Tutto questo senza che il territorio sia stato coinvolto. Il sindaco di Sovicille Giuseppe Gugliotti, nel cui territorio ricade l’aeroporto, ha denunciato pubblicamente la mancata consultazione delle istituzioni locali: nessun invito, nessun confronto, nessuna condivisione. Un’assenza che ha acceso uno scontro istituzionale e che rende evidente il vuoto di governance multilivello nell’area senese.
È accettabile che un progetto di questa portata – 34 milioni pubblici, 30 ettari trasformati, impatto energetico e paesaggistico enorme – sia deciso altrove, senza coinvolgere i Comuni, senza un dibattito pubblico, senza un piano di sviluppo coerente con le vocazioni territoriali?
E il caso Ampugnano non è isolato: anche nell’area ex IDIT, al confine tra Siena e Monteroni d’Arbia, si prevede un grande impianto fotovoltaico – questa volta privato – su 5,3 ettari di superficie privata. Anche qui nessun percorso partecipativo, nessuna rigenerazione urbana contestuale. Le nostre stime, basate su standard industriali, suggeriscono una potenza di circa 3 MWp, con una produzione annua di oltre 4.000 MWh e un ritorno netto attorno ai 370.000 euro l’anno. In trent’anni, più di 8 milioni di utile. Ma per chi?
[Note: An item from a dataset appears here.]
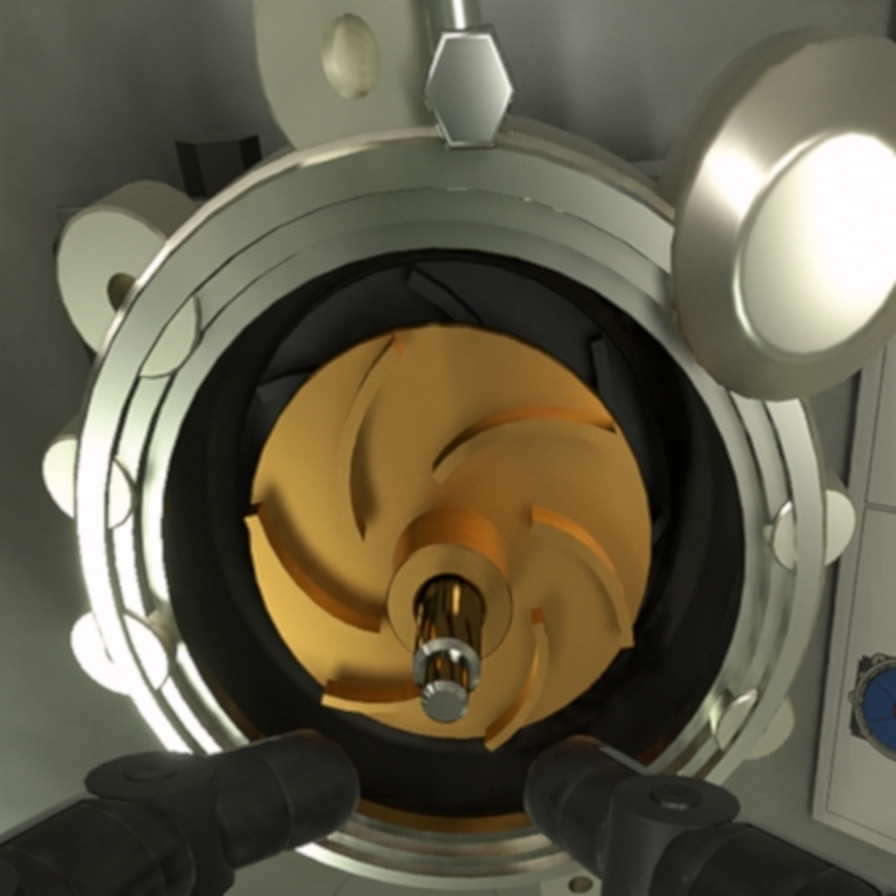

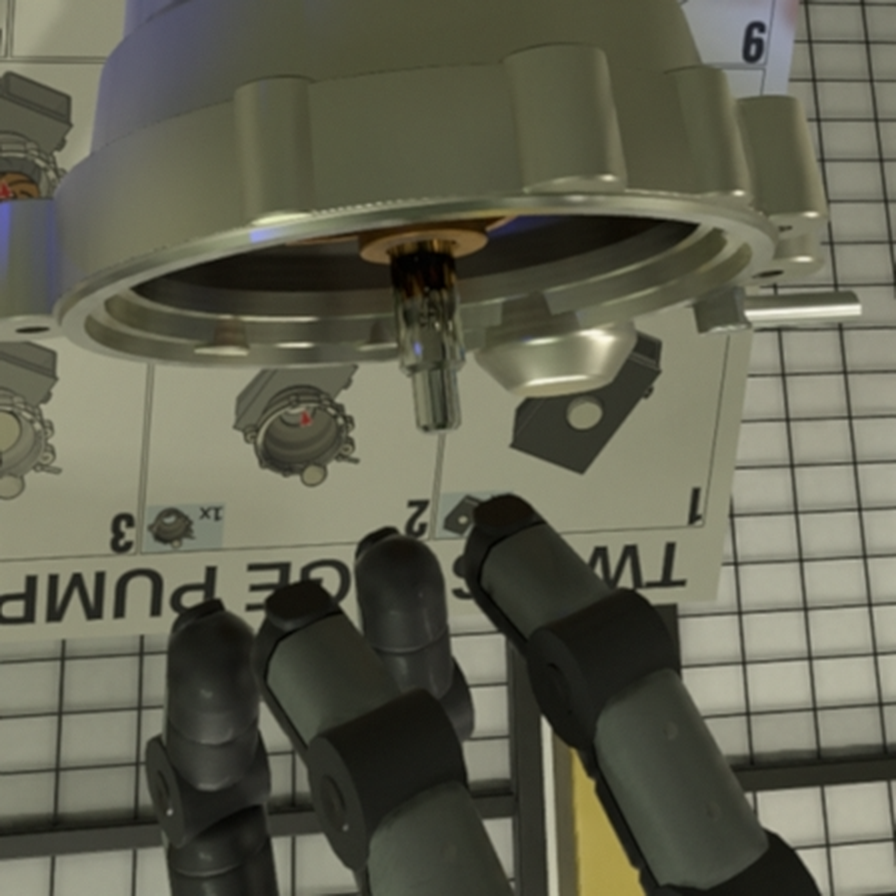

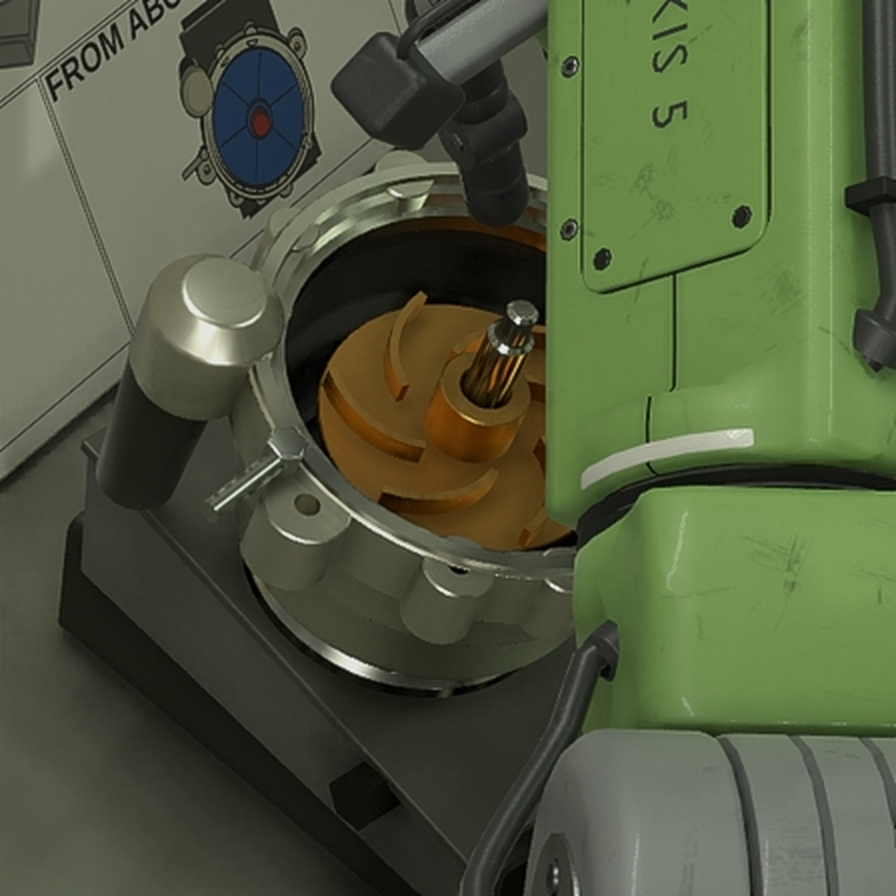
I Verdi propongono un modello diverso, concordando con la strategia della Regione. Ci sarà tempo e modo per ragionarne.
Certo è che non ci sembra che si sia stia davvero riflettendo davvero sul futuro. Non lo diciamo semplicemente perché il progetto per Ampugnano di Spinelli e Giambrone – alternativo ma anche no – che propone atletica leggera, nuoto (con piscina olimpionica), ciclismo, arrampicata, rappresenta una integrazione con il territorio che meriterebbe di essere ascoltata. Se non basta lo sport, allora guardiamo al futuro del trasporto aereo.
Qualcosa ci dice che ci sono progetti che vanno in direzione diversa da quella immaginata nel piano ENAC. In provincia di Arezzo, ad esempio, un’azienda ha già avviato la produzione di velivoli elettrici monoposto. Mezzi silenziosi, leggeri, a zero emissioni, pensati per mobilità privata, consegne, soccorsi e persino agricoltura.
A fronte di queste evoluzioni, investire oggi su una piattaforma aeroportuale tradizionale – sostenuta artificialmente da un impianto fotovoltaico – non rischia di apparire come un’operazione già superata, scollegata dalle reali prospettive tecnologiche e ambientali? O che forse asseconda ciò che già c’è e va semplicemente sistemato?
Il caso Ampugnano, con la sua opacità istituzionale e la sua lucidità economico-energetica, ci consegna una lezione importante: senza un governo pubblico del territorio, anche gli investimenti pubblici più redditizi possono diventare ragione di conflitto e occasioni perdute per la comunità. E senza una visione condivisa sul futuro della mobilità, anche ciò che oggi sembra moderno può rivelarsi rapidamente obsoleto.
È qui che torna centrale la riflessione su un modello di governance metropolitana per Siena e il suo territorio. La città capoluogo rischia di essere circondata da uno splendido ma sterile isolamento, mentre i comuni della cintura senese (Sovicille, Monteroni, Castelnuovo, Asciano, Monteriggioni) continuano a essere privi di strumenti operativi per gestire politiche comuni.
È necessario ricostruire un patto politico-istituzionale tra Regione, Provincia, Comune di Siena e Comuni dell’area vasta, che consenta di affrontare in modo integrato questioni come infrastrutture, energia, mobilità, sanità, turismo, rigenerazione urbana.
In questa prospettiva, diversi osservatori, verdi compresi, hanno rilanciato la proposta di riesumare lo SMAS (Schema Metropolitano dell’Area Senese), strumento avviato oltre dieci anni fa e mai attuato. Lo SMAS conteneva già analisi, scenari e indicazioni utili, e potrebbe oggi essere aggiornato per diventare la piattaforma amministrativa per una vera governance dell’area senese.
La Regione ha strumenti, poteri e risorse per favorire questa integrazione, ma serve una volontà politica esplicita da parte dei territori.